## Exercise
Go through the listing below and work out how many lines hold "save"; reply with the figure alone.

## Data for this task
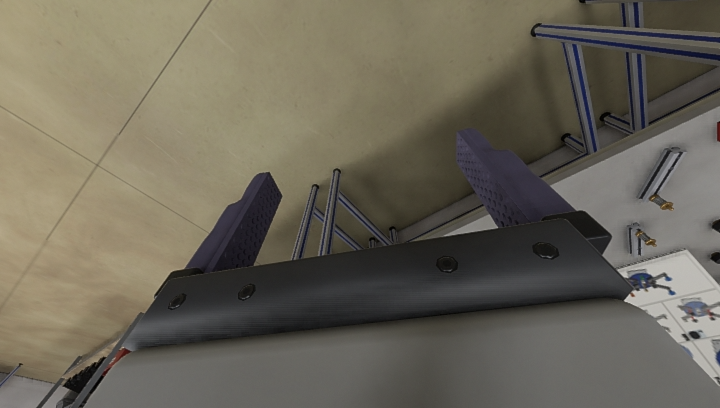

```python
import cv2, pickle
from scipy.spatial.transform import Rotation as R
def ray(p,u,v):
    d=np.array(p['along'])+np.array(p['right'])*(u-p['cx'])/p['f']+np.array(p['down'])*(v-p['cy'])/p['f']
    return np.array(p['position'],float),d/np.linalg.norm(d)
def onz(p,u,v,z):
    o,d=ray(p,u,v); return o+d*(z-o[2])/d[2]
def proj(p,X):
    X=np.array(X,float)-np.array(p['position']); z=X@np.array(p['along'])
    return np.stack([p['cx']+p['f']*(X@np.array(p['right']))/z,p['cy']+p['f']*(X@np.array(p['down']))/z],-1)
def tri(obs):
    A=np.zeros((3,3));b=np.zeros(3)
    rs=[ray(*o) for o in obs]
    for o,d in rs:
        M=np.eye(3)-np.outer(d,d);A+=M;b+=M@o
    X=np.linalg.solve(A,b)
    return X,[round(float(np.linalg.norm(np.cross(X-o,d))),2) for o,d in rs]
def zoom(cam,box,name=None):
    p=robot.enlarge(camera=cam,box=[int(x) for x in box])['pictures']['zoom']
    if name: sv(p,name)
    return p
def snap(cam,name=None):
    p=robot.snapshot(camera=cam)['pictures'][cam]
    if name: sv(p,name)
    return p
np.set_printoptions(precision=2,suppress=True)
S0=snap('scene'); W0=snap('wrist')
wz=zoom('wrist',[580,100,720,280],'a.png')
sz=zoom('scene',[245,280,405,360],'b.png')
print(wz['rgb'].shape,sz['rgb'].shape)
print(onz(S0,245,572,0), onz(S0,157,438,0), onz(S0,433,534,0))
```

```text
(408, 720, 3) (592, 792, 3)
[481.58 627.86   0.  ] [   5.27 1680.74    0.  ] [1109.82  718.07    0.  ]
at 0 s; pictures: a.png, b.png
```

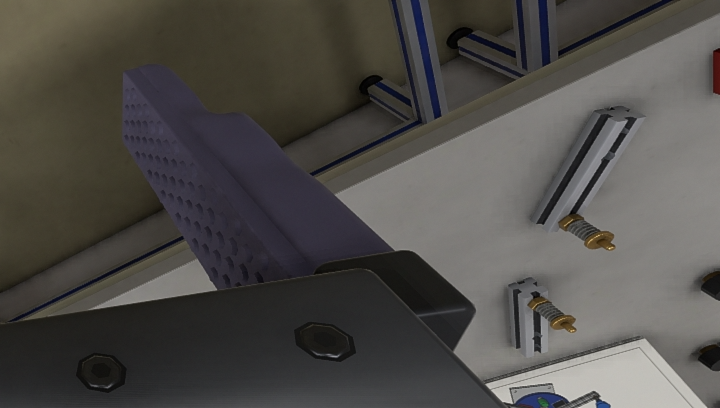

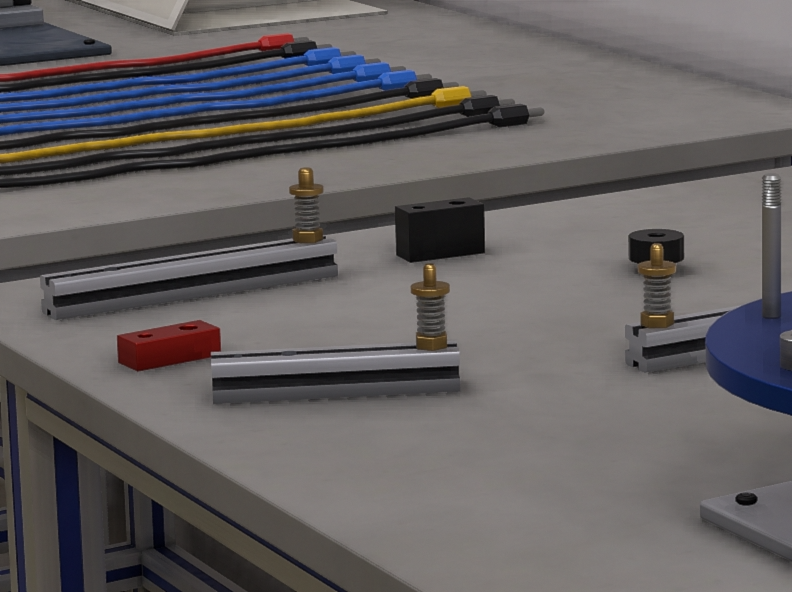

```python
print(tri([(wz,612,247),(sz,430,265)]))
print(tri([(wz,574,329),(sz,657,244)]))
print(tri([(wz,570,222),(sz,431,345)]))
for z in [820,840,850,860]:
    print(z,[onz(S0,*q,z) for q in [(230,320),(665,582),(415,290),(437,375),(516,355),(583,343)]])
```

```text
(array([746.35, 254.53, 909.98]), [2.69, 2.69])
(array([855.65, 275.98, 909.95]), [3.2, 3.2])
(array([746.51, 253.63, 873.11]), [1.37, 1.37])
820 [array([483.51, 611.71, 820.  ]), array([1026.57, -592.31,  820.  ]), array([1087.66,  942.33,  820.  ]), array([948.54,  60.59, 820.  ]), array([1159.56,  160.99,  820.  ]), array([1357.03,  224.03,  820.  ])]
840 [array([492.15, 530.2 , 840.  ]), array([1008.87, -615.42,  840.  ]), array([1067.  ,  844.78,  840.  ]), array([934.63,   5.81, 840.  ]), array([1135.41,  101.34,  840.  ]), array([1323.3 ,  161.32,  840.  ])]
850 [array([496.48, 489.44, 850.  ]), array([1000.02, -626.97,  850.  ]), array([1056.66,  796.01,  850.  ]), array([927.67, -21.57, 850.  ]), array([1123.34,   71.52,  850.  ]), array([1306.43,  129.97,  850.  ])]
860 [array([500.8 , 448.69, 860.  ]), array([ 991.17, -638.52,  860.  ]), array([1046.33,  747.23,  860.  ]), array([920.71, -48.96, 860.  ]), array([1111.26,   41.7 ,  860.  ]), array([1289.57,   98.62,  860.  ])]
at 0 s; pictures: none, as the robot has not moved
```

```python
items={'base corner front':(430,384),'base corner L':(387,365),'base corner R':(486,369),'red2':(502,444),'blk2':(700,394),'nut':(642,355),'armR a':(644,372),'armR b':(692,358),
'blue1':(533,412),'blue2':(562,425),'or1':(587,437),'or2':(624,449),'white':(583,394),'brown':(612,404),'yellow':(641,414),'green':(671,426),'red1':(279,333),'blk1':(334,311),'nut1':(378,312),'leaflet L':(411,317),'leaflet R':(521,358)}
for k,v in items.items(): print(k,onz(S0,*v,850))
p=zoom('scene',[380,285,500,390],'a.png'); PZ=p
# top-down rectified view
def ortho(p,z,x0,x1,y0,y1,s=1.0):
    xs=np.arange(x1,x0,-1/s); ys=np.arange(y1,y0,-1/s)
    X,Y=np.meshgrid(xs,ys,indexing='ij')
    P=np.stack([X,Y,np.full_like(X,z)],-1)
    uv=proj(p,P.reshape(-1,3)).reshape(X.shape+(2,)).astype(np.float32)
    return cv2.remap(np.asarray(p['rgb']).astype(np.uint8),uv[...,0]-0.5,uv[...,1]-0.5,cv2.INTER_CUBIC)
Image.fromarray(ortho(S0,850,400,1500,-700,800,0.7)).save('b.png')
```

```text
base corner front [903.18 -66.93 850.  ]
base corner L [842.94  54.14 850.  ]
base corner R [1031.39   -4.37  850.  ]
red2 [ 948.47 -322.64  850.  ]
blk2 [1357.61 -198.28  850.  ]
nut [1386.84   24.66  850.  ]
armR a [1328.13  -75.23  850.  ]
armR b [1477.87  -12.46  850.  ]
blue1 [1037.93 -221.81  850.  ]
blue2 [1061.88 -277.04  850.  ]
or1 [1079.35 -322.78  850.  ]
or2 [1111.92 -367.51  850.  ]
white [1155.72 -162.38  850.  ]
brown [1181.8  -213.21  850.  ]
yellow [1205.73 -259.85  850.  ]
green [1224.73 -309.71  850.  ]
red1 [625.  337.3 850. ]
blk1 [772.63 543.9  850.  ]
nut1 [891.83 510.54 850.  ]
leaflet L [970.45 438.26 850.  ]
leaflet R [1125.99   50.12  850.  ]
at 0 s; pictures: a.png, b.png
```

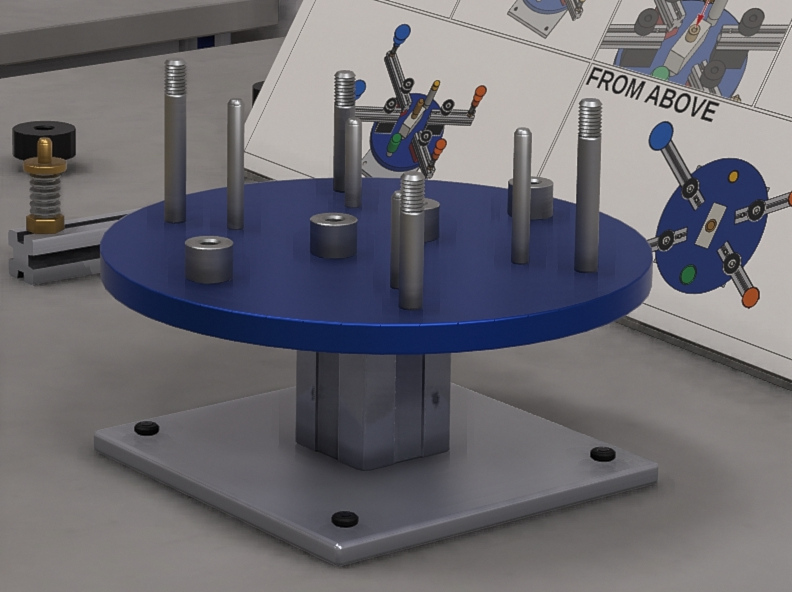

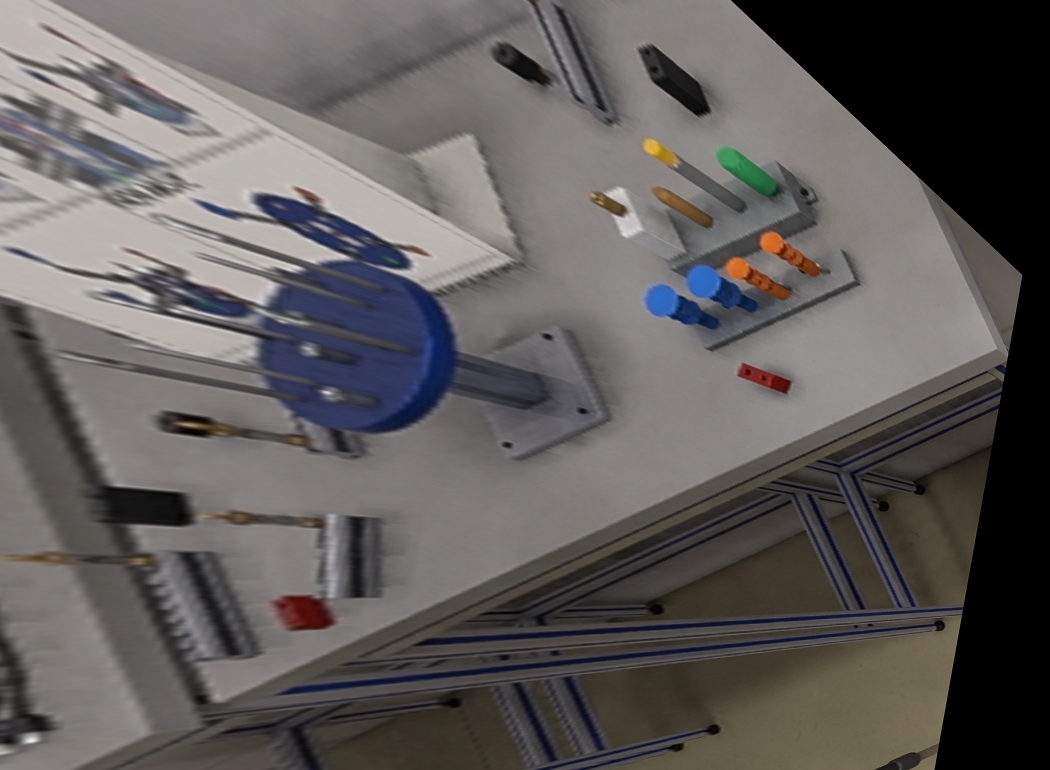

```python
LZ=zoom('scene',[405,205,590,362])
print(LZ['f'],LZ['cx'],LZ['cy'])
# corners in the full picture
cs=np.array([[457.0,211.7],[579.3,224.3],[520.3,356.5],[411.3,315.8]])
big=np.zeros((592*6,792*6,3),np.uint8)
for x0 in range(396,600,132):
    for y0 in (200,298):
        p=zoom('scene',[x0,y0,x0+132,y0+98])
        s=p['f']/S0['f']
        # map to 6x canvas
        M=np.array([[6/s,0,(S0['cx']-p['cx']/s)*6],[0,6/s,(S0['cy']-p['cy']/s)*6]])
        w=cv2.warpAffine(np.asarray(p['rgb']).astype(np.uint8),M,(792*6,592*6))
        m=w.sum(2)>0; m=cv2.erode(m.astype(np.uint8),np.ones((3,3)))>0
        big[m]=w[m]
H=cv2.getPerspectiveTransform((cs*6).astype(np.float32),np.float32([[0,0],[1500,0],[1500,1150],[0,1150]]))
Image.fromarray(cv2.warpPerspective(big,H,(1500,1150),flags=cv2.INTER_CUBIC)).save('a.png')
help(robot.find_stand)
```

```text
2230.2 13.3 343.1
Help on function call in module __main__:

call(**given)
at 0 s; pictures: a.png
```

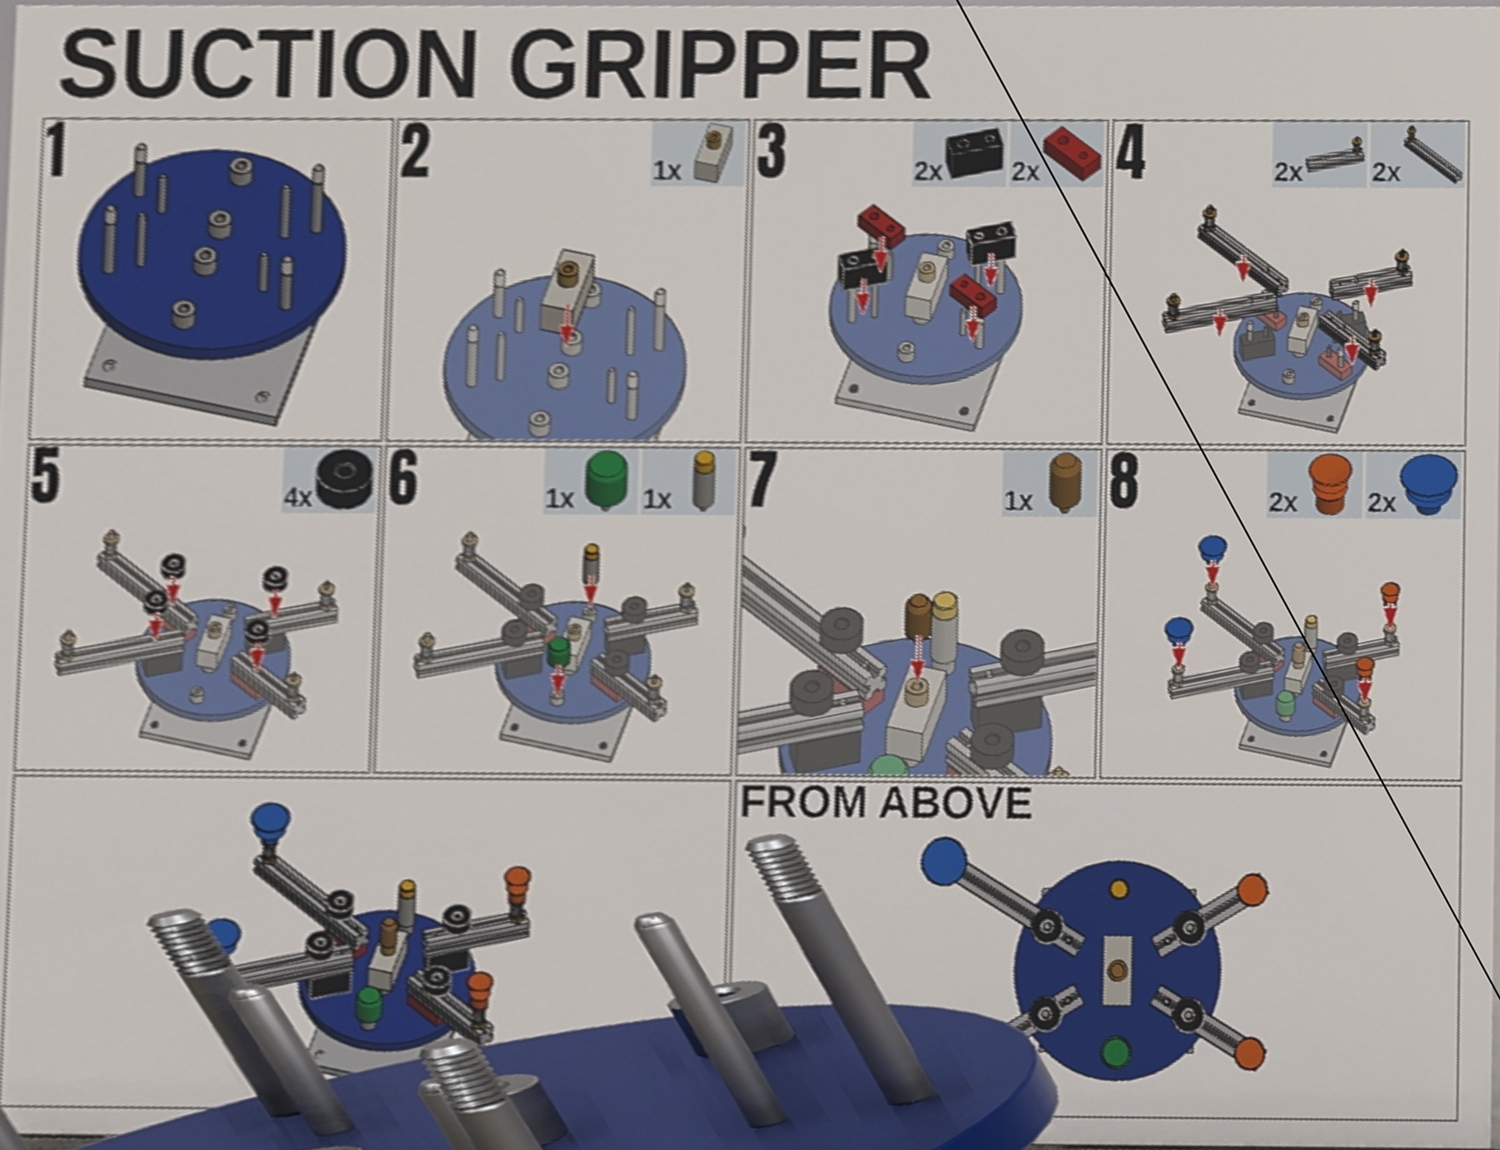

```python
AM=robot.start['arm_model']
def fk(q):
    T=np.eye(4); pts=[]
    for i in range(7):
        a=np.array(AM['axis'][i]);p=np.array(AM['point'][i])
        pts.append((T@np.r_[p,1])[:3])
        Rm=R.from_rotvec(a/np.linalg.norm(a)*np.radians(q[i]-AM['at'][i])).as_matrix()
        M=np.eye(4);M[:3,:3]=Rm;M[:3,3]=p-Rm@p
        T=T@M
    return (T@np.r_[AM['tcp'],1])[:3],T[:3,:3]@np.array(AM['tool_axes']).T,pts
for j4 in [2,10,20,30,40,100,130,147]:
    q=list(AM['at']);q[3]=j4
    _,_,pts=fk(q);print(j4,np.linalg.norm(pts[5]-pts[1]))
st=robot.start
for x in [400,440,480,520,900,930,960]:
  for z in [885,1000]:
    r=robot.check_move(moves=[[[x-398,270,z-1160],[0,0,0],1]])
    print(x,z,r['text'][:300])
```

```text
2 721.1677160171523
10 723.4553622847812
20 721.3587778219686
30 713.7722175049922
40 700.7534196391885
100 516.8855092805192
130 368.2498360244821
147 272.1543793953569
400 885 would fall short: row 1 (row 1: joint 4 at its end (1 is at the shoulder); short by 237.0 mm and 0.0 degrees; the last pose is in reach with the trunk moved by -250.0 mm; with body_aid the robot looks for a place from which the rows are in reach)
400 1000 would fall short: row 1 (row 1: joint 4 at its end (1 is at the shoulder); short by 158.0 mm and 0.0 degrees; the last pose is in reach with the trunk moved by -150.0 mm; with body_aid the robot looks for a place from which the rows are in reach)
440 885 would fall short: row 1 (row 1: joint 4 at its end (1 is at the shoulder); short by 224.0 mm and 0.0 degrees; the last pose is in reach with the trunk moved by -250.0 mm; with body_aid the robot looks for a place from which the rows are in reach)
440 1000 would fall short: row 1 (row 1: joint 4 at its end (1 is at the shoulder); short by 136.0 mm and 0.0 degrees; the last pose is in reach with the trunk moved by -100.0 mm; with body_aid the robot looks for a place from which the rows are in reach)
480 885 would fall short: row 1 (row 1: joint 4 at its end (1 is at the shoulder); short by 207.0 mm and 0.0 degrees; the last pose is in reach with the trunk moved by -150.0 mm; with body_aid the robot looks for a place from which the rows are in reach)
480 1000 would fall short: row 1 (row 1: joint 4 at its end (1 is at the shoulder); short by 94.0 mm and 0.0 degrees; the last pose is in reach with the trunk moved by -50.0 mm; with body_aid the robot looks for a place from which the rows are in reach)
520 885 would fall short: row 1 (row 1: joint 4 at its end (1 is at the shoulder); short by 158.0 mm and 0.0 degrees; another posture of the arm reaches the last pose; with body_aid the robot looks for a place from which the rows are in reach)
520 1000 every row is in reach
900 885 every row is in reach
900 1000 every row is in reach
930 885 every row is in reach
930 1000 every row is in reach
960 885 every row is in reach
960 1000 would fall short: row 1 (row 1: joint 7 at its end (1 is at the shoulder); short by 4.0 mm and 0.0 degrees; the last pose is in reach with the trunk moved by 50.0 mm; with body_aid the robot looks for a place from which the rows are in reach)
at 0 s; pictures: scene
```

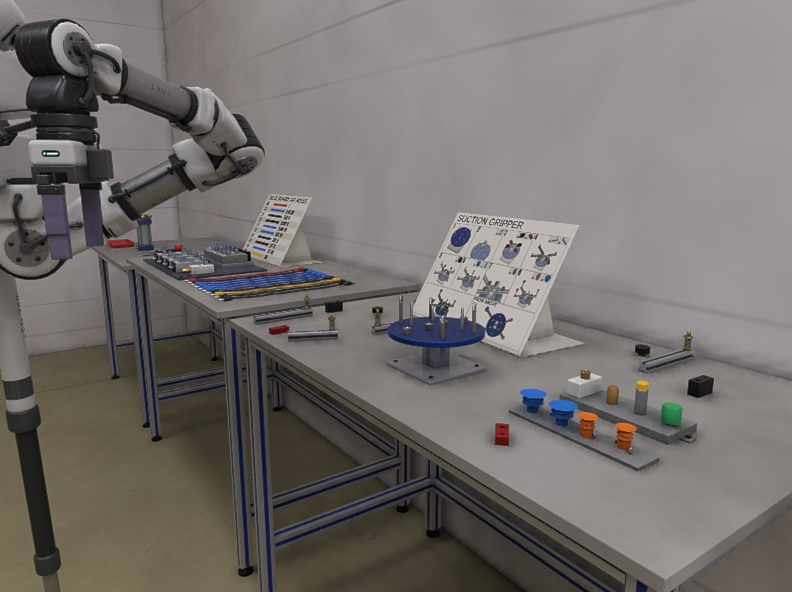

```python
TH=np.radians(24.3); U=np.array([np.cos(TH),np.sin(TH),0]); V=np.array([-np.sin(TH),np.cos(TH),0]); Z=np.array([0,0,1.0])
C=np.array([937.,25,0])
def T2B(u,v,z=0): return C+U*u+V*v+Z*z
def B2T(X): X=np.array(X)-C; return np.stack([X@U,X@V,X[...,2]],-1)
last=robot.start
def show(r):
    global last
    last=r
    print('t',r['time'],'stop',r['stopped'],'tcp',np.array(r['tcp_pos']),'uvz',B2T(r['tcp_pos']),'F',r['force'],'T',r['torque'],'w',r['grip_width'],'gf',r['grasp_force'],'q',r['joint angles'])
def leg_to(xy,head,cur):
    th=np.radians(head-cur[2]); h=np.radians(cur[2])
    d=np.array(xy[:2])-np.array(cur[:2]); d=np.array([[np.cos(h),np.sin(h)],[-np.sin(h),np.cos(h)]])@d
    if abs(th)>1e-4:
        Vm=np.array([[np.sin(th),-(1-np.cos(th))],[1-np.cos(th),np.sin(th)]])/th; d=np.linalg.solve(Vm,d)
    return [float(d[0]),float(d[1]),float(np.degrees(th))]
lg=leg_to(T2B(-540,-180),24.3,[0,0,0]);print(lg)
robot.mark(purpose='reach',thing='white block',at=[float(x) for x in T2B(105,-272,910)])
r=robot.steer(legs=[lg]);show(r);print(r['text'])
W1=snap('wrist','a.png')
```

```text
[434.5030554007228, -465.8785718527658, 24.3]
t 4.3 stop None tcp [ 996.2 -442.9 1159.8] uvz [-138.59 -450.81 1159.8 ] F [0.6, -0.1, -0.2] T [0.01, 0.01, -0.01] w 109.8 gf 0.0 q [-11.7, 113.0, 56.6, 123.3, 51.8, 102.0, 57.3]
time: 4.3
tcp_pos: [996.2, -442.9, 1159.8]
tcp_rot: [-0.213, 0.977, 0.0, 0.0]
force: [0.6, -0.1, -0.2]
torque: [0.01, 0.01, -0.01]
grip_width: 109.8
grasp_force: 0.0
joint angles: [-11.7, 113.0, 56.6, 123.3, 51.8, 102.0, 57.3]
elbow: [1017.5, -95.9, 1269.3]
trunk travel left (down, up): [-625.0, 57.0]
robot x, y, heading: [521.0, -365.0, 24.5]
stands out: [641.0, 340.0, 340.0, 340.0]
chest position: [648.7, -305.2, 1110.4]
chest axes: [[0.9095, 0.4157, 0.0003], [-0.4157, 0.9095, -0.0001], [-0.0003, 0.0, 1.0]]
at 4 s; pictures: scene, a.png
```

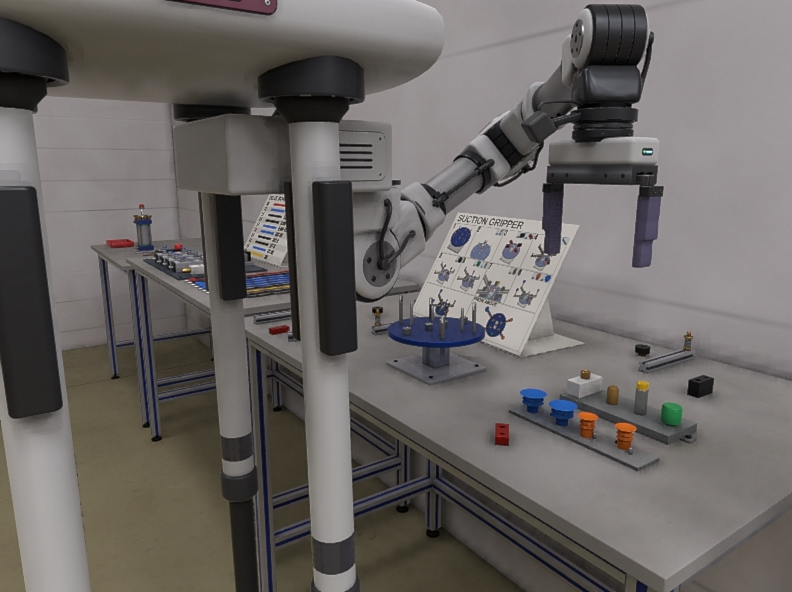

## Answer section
2